Wetenschap
Krediet:CC0 Publiek Domein
Wetenschappers van de Higher School of Economics hebben een methode ontwikkeld waarmee natuurkundigen van de Large Hadron Collider (LHC) met een hoge mate van nauwkeurigheid verschillende soorten elementaire deeltjes kunnen scheiden. De resultaten zijn gepubliceerd in de Journal of Physics .
Een van de grote onopgeloste problemen van de moderne natuurkunde is de overheersing van materie over antimaterie in het universum. Beiden vormden zich binnen een seconde na de oerknal, in vermoedelijk gelijke fracties, en natuurkundigen proberen te begrijpen waar antimaterie naartoe is verdwenen. In 1966, De Russische wetenschapper Andrei Sacharov suggereerde dat de onbalans tussen materie en antimaterie verscheen als gevolg van CP-schending, d.w.z., een asymmetrie tussen deeltjes en antideeltjes. Dus, alleen deeltjes bleven over na hun vernietiging (wederzijdse vernietiging) van resulterende onevenwichtige bijdragen.
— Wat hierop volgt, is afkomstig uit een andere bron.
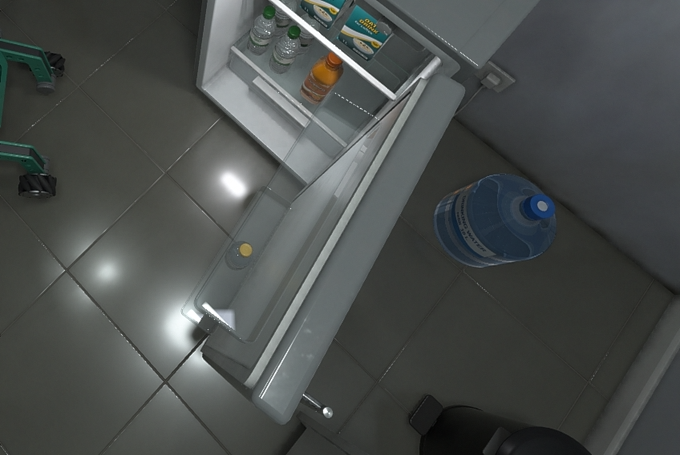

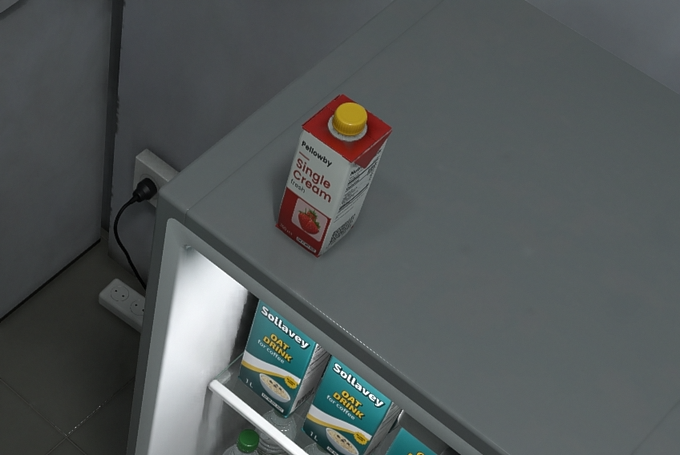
Het schoonheidsexperiment Large Hadron Collider (LHCb) bestudeert onstabiele deeltjes die B-mesonen worden genoemd. Hun verval toont de duidelijkste asymmetrie tussen materie en antimaterie. De LHCb bestaat uit verschillende gespecialiseerde detectoren, specifiek, calorimeters om de energie van neutrale deeltjes te meten. Calorimeters identificeren ook verschillende soorten deeltjes. Deze worden gedaan door het zoeken en analyseren van overeenkomstige clusters van energiedepositie. Het is, echter, niet gemakkelijk om signalen van twee soorten fotonen te scheiden:primaire fotonen en fotonen van energetisch π0-mesonverval. HSE-wetenschappers ontwikkelden een methode om deze twee met hoge nauwkeurigheid te classificeren.
De auteurs van de studie pasten kunstmatige neurale netwerken en gradiëntversterking toe (een algoritme voor machinaal leren) om energieën te classificeren die zijn verzameld in de individuele cellen van het energiecluster.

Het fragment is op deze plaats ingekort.